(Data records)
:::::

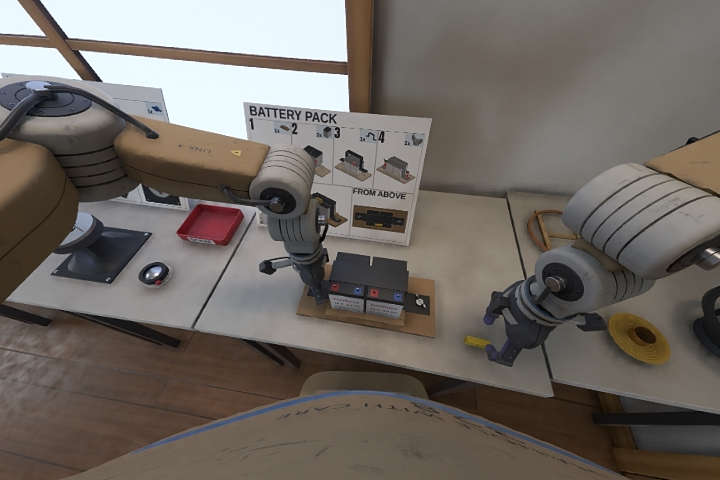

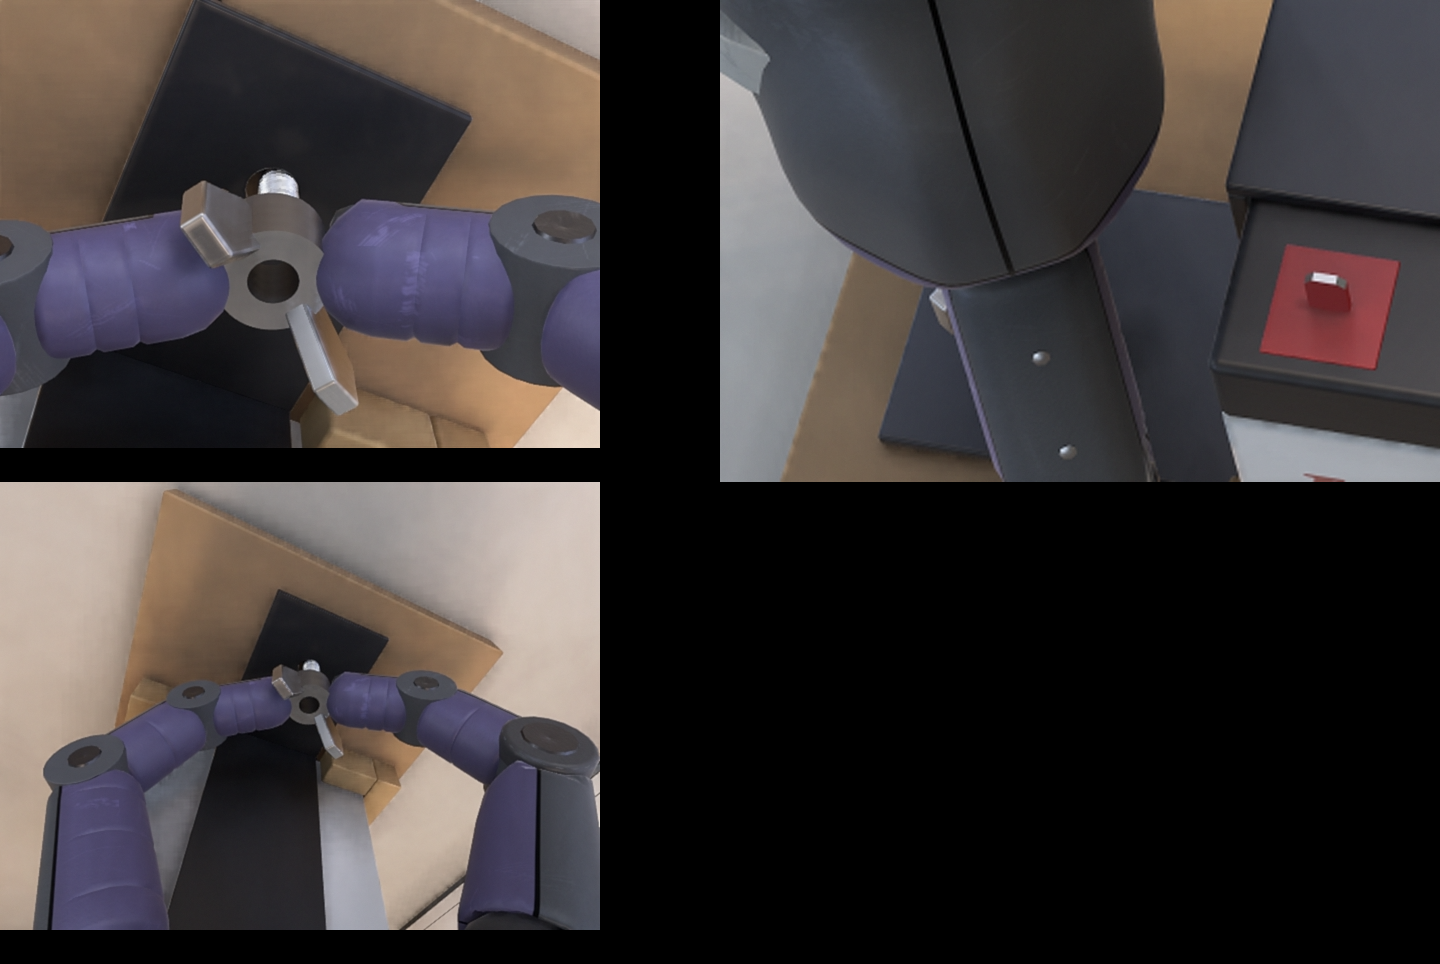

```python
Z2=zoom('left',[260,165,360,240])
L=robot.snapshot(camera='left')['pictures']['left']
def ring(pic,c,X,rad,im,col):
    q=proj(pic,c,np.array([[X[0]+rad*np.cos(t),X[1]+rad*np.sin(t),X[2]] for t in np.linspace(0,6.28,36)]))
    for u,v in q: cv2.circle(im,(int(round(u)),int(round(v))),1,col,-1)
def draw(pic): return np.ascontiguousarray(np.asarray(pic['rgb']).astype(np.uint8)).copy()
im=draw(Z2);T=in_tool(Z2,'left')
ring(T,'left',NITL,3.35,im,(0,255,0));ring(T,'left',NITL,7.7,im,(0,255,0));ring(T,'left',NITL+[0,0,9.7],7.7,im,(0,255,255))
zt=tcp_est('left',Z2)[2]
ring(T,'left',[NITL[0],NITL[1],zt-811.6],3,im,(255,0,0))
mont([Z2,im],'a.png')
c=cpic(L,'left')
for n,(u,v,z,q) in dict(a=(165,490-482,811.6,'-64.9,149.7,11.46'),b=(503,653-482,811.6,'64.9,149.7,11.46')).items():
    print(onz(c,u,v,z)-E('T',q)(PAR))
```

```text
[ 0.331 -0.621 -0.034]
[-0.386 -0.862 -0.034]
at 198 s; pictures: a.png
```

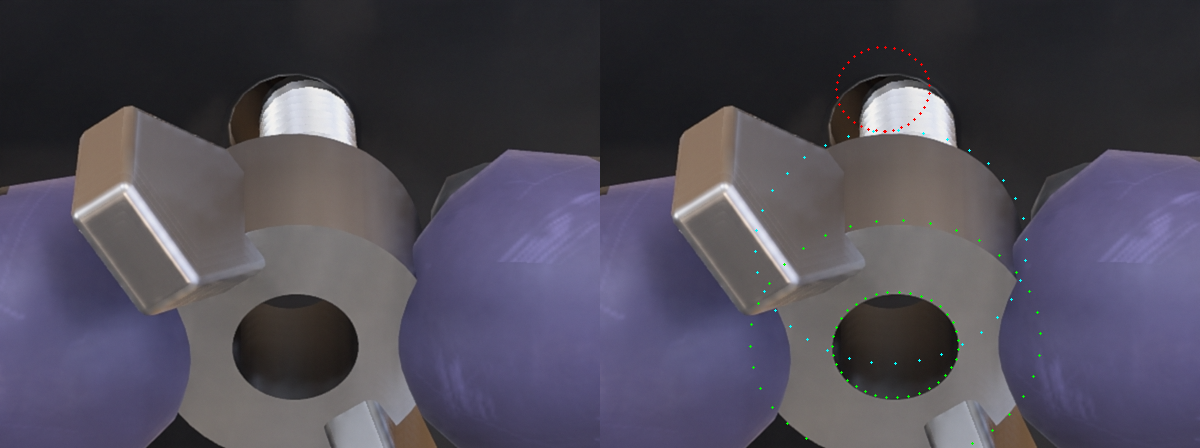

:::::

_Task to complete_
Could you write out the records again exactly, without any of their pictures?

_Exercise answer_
```python
Z2=zoom('left',[260,165,360,240])
L=robot.snapshot(camera='left')['pictures']['left']
def ring(pic,c,X,rad,im,col):
    q=proj(pic,c,np.array([[X[0]+rad*np.cos(t),X[1]+rad*np.sin(t),X[2]] for t in np.linspace(0,6.28,36)]))
    for u,v in q: cv2.circle(im,(int(round(u)),int(round(v))),1,col,-1)
def draw(pic): return np.ascontiguousarray(np.asarray(pic['rgb']).astype(np.uint8)).copy()
im=draw(Z2);T=in_tool(Z2,'left')
ring(T,'left',NITL,3.35,im,(0,255,0));ring(T,'left',NITL,7.7,im,(0,255,0));ring(T,'left',NITL+[0,0,9.7],7.7,im,(0,255,255))
zt=tcp_est('left',Z2)[2]
ring(T,'left',[NITL[0],NITL[1],zt-811.6],3,im,(255,0,0))
mont([Z2,im],'a.png')
c=cpic(L,'left')
for n,(u,v,z,q) in dict(a=(165,490-482,811.6,'-64.9,149.7,11.46'),b=(503,653-482,811.6,'64.9,149.7,11.46')).items():
    print(onz(c,u,v,z)-E('T',q)(PAR))
```

```text
[ 0.331 -0.621 -0.034]
[-0.386 -0.862 -0.034]
at 198 s; pictures: a.png
```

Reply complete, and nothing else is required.